“The soul is composed of harmony.” ―Leonardo Da Vinci
“If you want to find the secrets of the universe, think in terms of energy, frequency and vibration.”
― Nikola Tesla
” Rhythm and harmony find their way into the inward places of the soul.” ―Plato
I won’t pretend to understand the complexity of these concepts, but I can tell you that I’m witnessing a change in Vernon whenever he hears live music. I have been trying to keep recorded music that he likes going on behind the beeping and whirring and chatter in the room, but I have noticed that its the real voices and instruments in the room that he responds to. He either becomes very alert or very relaxed, sometimes even to sleep. Either way, there is always an improvement, at least for a little while.
Music has long been known to be a great emotional connector, but I don’t believe Vernon is back in the realm of emotions yet. As is to be expected, he goes in and out of lucidity (and maybe even that is a stretch of a word?) I get frustrated that he doesn’t stay in “my” moment for long, but I know that when he gets one of these little concerts (even simple strumming on a guitar with no particular song in mind) he seems more strongly connected. When he is storming and can’t even give me a responsive squeeze of the shoulders, I am finding that after music, he seems to get physically and mentally focused again. Even if all I get is a squeeze to ” Did you like the music?” Even if it takes all the energy he has, I get that big, quiet “Yes.”
Modern medicine is amazing. I keep hearing how wonderful this hospital is for head trauma. That it is perhaps the most innovative and specialized in the country. How blessed are we for that? But medicine and technology and know-how can only go so far. Music seems to be the mystical balm of vibrations and spirit that helps connect the scrambling dots, that fills the cracks, that reaches the soul.

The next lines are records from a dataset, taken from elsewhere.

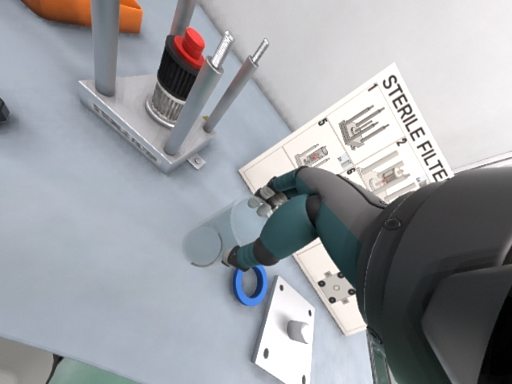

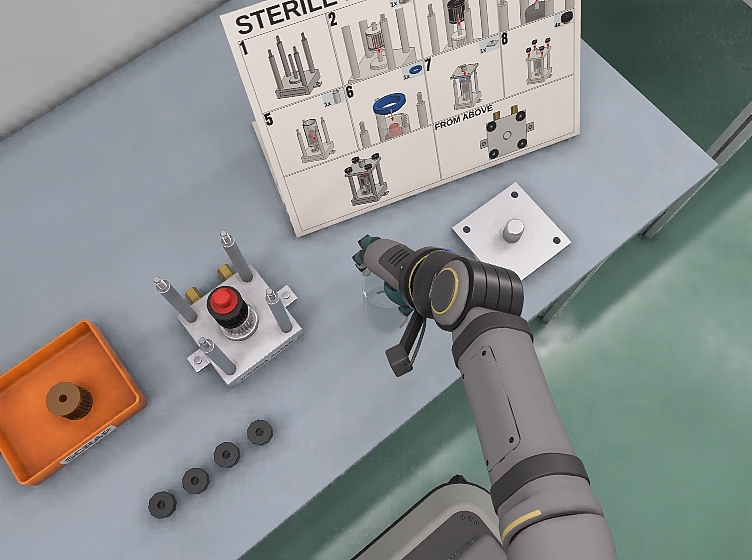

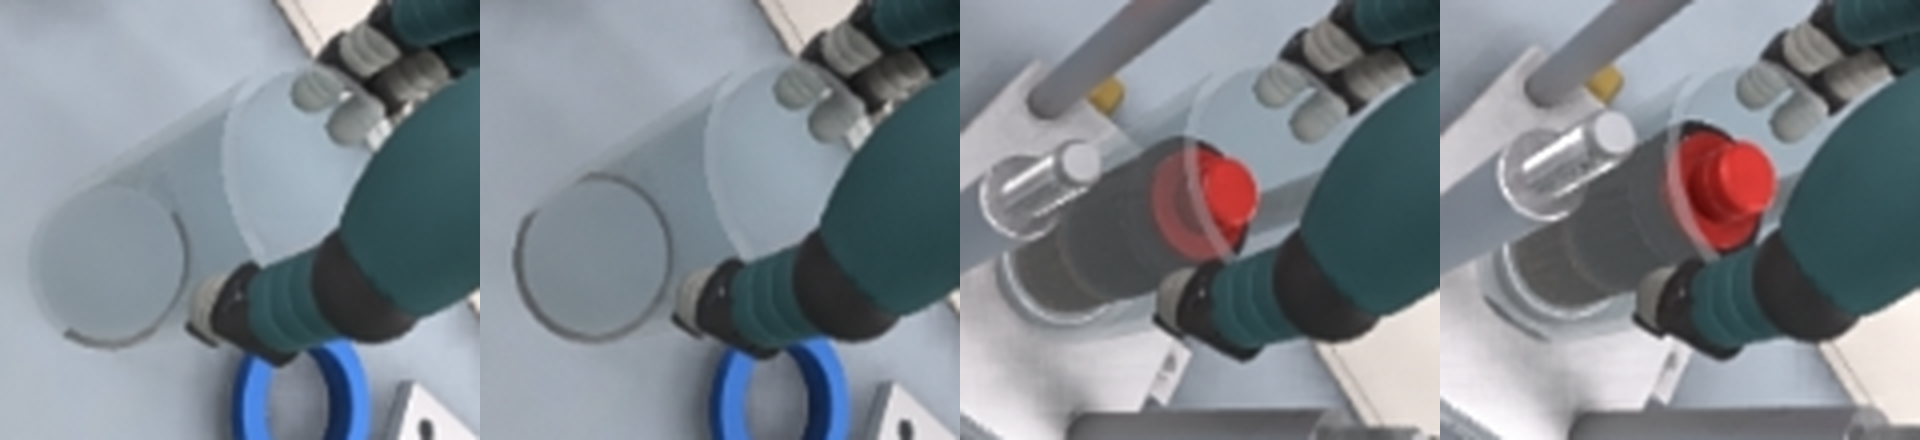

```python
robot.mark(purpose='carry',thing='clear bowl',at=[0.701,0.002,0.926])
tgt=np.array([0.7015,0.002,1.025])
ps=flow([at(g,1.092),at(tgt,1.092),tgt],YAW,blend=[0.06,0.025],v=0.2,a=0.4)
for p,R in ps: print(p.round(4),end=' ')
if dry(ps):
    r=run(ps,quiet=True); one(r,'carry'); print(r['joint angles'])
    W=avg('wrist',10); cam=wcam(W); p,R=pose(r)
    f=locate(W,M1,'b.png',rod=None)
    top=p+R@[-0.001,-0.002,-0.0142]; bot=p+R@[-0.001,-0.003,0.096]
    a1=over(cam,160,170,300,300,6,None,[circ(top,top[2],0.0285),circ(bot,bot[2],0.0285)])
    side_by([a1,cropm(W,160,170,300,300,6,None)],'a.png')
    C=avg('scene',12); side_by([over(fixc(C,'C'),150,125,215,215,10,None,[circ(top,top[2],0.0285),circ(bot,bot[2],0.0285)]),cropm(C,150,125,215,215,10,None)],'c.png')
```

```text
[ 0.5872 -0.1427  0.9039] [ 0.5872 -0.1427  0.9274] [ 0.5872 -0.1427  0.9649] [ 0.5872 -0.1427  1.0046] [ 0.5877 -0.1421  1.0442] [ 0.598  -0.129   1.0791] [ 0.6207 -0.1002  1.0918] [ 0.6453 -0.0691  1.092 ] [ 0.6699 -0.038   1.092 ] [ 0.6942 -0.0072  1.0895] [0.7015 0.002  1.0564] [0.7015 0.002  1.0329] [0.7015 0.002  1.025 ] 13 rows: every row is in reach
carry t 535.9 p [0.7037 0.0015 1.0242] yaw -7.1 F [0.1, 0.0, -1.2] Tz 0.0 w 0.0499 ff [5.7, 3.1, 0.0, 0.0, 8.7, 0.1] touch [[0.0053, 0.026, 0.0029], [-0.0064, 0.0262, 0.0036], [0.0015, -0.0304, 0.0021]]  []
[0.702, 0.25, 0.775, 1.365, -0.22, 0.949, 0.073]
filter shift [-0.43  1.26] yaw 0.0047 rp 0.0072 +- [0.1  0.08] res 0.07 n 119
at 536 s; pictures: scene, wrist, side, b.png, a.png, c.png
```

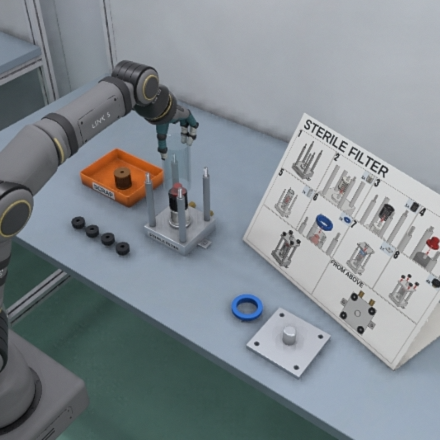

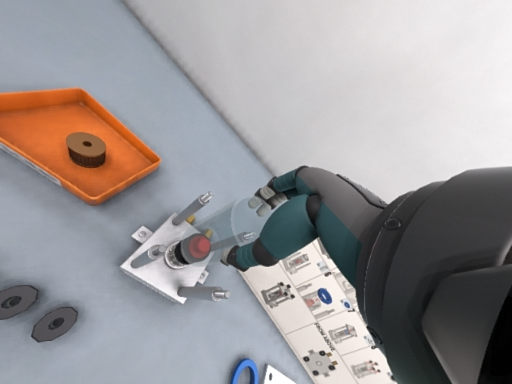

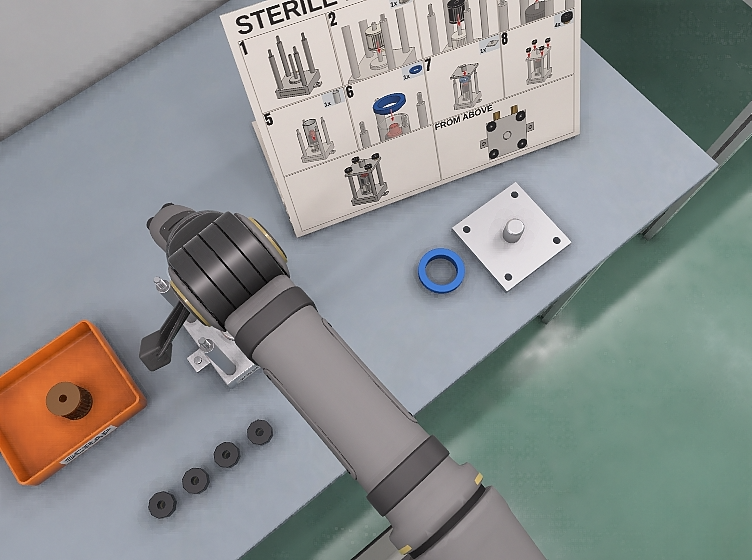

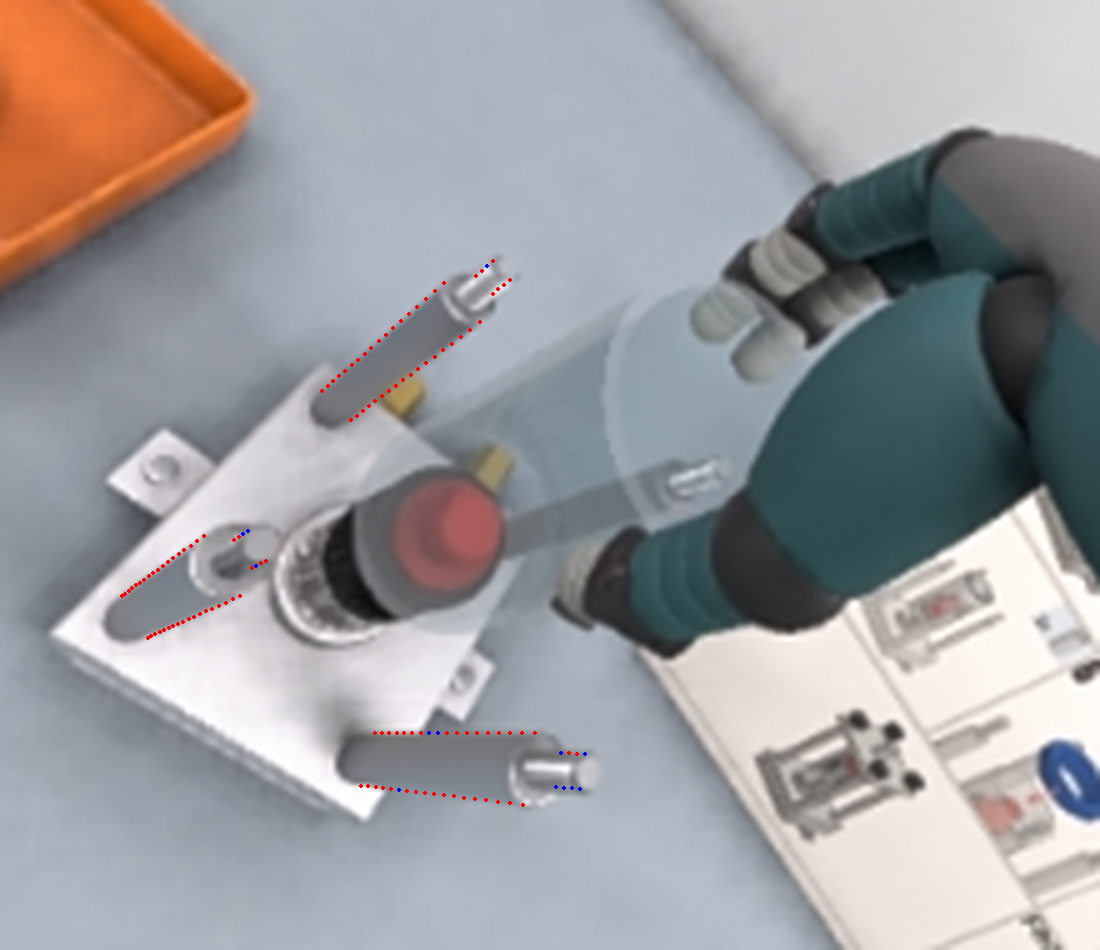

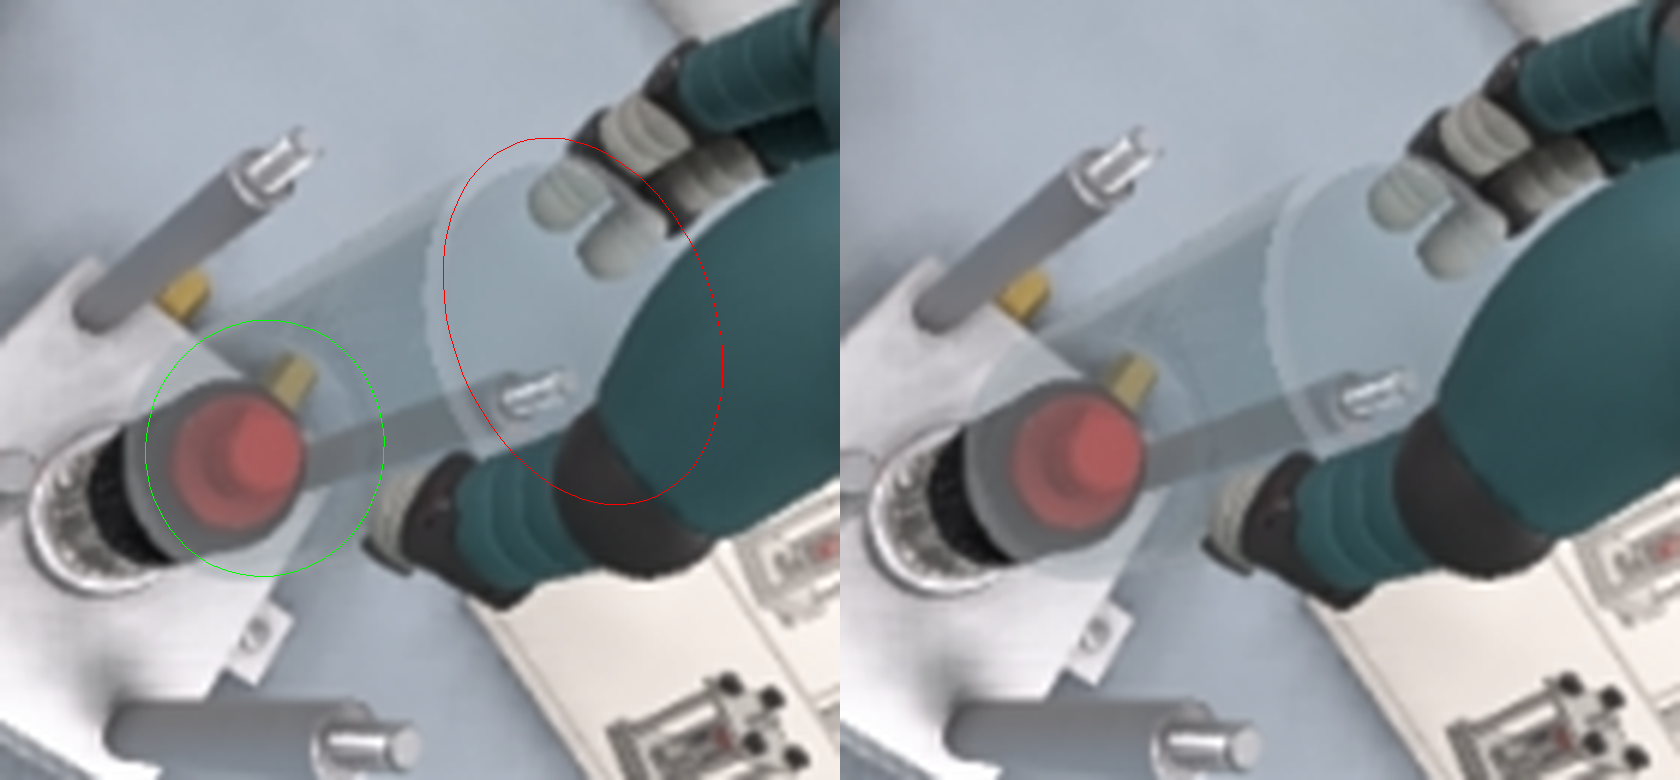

So…if you are a musician feeling discouraged that what you do isn’t appreciated, that it isn’t seen as art, have you considered it might be medicine? That you might carry healing in your own hands? Let it out, see where it goes…its a mystery, let it be a part of an even greater one that includes others who truly need it.
Here are a some of Vernon’s visiting healers from this week. Perhaps one of you might be moved to help minister to Vernon’s soul/brain connections. I want to make sure he has someone every day. (You know where to reach me.)
This is Vernon’s good friend Chris Owen, who has been bringing his guitar in from the words, “Yes, its okay, Vernon’s brain might be able to handle some music, I suppose.” Thank you, Chris. You have been ministering to his soul this whole time. We love your improvisational flow. Inspired.
The huge-hearted Gary Rea, who turned the room into a corner of heaven. Notice how the nurse couldn’t bring herself to close the door all the way. The entire ward wanted to get a bit of the music-magic.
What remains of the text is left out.